Short answer: yes, regular Latter-day Saint (“Mormon”) church services are definitely open to anyone (provided, of course, the person isn’t just there to disrupt them, as some of the more rabid anti-Mormons have been known to do).

LDS services fit into a 3-hour block. To over-simplify a bit, the first hour has various organizational meetings (adult men, adult women, young men, young women, children); the second hour has Sunday School classes; the third hour is Sacrament meeting (everyone together in the chapel, passing of the sacrament of the Lord’s supper, a few sermons, a closing prayer). For some congregations, the order is reversed (i.e., it starts with Sacrament meeting).

Each LDS congregation is determined by geographical boundaries and is called a “ward”. A given chapel may serve for one to as many as four different wards (with different but possibly overlapping meeting times).

A ward is run entirely by the volunteer service of its members; there is no paid or professional clergy. The exception: several hundred people at the highest levels of LDS church government (known as “general authorities”) who have been asked to devote themselves full-time to church service–either for a few years or for the rest of their lives–receive (if they need it) a modest living allowance; however, many are retired professionals and live off their own savings instead.

OK, I’m probably at the “more than you wanted to know” stage, so I’ll stop there. Except to say that this URL is an LDS meetinghouse “locator” (given a city or a zip code):

http://www.lds.org/basicbeliefs/meetinghouse/1,6017,352-1,FF.html

Hope this helps. …bruce…

P.S. My thanks to Monty for a clear and accurate answer to the original question. :slight_smile:

I’ve been attending too long in a ward that ends with Sacrament meeting. As noted in one of the other posts, the vast majority of wards start with Sacrament meeting, then Sunday School, then the meetings of the different organizations. …bruce…

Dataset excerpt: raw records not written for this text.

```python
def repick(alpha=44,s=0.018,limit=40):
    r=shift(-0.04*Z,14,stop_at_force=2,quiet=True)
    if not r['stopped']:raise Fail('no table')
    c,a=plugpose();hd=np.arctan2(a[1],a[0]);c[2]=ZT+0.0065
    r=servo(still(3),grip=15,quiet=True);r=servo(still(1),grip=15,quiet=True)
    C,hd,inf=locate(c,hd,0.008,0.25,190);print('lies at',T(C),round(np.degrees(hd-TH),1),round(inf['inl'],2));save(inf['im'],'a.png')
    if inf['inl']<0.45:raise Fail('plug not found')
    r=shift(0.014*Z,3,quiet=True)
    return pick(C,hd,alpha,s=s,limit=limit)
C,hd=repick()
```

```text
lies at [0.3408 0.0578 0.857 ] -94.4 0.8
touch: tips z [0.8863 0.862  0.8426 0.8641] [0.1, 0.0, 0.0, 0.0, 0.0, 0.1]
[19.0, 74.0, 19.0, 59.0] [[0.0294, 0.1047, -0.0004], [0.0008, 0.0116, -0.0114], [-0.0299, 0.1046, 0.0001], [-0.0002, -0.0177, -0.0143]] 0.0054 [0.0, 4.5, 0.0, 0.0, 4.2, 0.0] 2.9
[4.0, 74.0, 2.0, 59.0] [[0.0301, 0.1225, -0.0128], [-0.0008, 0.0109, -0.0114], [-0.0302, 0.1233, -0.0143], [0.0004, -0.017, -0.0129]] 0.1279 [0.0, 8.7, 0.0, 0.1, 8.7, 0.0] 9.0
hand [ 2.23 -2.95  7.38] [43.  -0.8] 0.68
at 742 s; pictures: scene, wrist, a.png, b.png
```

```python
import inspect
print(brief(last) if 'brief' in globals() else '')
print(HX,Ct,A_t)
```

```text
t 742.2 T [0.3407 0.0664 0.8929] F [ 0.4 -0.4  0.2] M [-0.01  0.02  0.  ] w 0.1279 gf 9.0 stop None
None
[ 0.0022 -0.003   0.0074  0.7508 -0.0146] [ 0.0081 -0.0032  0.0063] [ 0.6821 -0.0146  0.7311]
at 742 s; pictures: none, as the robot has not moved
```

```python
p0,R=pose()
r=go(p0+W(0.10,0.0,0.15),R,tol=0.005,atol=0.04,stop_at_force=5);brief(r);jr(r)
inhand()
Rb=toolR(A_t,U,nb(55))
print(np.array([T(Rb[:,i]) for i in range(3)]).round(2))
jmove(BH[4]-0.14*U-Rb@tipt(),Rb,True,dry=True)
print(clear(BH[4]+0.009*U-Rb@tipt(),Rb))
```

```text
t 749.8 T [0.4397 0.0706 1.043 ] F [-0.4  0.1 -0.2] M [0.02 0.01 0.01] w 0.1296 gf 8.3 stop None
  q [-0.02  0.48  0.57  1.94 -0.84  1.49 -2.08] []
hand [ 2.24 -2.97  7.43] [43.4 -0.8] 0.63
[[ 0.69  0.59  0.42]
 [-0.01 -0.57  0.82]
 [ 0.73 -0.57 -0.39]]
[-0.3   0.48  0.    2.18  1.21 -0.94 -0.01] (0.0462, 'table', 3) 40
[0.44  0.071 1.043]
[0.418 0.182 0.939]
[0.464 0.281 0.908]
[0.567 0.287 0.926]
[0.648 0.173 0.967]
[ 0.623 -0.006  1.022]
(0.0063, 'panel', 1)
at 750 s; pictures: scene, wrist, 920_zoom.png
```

hergrace: It’s “Mormon,” not “Morman.”

bfwebster: You’re quite welcome. FWIW, I’m LDS but am not “temple eligible.”

Why the secrecy/eletisim surrounding the Temple services? Sounds a little like the LDS are reverting to the Old Hebrew Temple system where the Gentiles were allowed into the outer court, Jews into the inner court, priests into the Temple and only the High Priest into the “holy of holies”. Jesus’ death was supposed to change all that, what with the tearing of the curtain before the alter and all…

Please explain someone!!

Gp

It’s part of our religion. You are not forced to be part of the religion, so it really doesn’t affect you. As I mentioned in the staff report (http://www.straightdope.com/mailbag/mmormoninvade.html), the Temple’s private property - owned by the Church of Jesus Christ of Latter-Day Saints. Just as you don’t permit strangers to enter your house (private property, no doubt), the LDS have rules on whom they permit on what they consider to be sacred ground.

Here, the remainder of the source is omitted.